Vector distribution and abundance information has previously been collected by UNAP researchers, and will be utilized in this study. With our assistance, local researchers will be able to bolster the existing data using outdoor Center for Disease Control (CDC) light traps at multiple locations throughout the study area. Locations will include; households, fish ponds, cleared land, road margins, forested parcels, and traditional farm plots. CDC light traps will be used because long-term sampling with human-bait collection methods poses higher risk for participants and is labor-intensive (Sithiprasasna et al. 2004). Furthermore, CDC light traps may prove important for detecting Plasmodium infection rates (IR) in mosquito samples. Hii et al. (2000) found that P. falciparum and P. vivax infection rates in mosquitoes were higher in light trap collections than human landing collections, indicating that light traps may select for older mosquitoes. Using both methods will ensure an accurate depiction of mosquito abundance and distribution in each of our sites.

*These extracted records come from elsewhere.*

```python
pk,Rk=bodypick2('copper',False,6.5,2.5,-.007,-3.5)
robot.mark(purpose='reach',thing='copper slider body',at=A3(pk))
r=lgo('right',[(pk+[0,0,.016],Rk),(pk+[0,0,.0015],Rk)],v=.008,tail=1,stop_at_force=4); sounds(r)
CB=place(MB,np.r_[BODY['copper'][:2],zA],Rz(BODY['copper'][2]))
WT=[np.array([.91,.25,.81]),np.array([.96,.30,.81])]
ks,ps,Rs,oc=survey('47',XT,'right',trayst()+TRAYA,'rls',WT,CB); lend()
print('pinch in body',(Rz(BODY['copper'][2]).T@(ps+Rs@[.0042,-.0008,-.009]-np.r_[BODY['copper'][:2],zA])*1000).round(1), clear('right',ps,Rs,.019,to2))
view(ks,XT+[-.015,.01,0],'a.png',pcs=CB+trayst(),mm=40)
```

Mosquitoes will be tested for P. falciparum and P. vivax infection by local technicians at the Peruvian Amazon Research Institute (Instituto de Investigaciones de la Amazonía Peruana, IIAP) using ELISA (de Arruda et al. 2004). ELISA allows rapid and accurate determination of malarial sporozoite loads within mosquito samples by using monoclonal antibodies to identify proteins on the sporozoite surface (de Arruda et al. 2004). Determination of infection rate in sampled mosquitoes is important in understanding transmission dynamics within our spatial gradients. Roshanravan et al. (2003) reported that the proportion of Plasmodium-infected An. darlingi is less than 0.1-0.5%; therefore, our local partners’ collection will indicate whether the infection rate has increased or remained stable over time. This information will also be crucial in determining if An. darlingi acts as the primary vector for malaria transmission within our study areas. Recent studies suggest that An. benarrochi may serve as a principle vector for malaria transmission, especially in those areas where An. darlingi is absent (Flores-Mendoza et al. 2004).
By controlling for the composition of vector communities and the IR in rural and urban sites, we will establish the relative importance of increased mobility from peri-urban areas in determining the malaria risk level (hypotheses 1 and 2).
Using remotely sensed data, we will look for correlations between malaria risk and hydrological features (fish ponds, lakes and flood plains), vegetation type and density, and structural features of urbanization. We expect that peri-urban and rural areas of high malaria risk will be located in areas with a high density of fish ponds, newly excavated roads, deforestation and recently settled communities (hypothesis 3).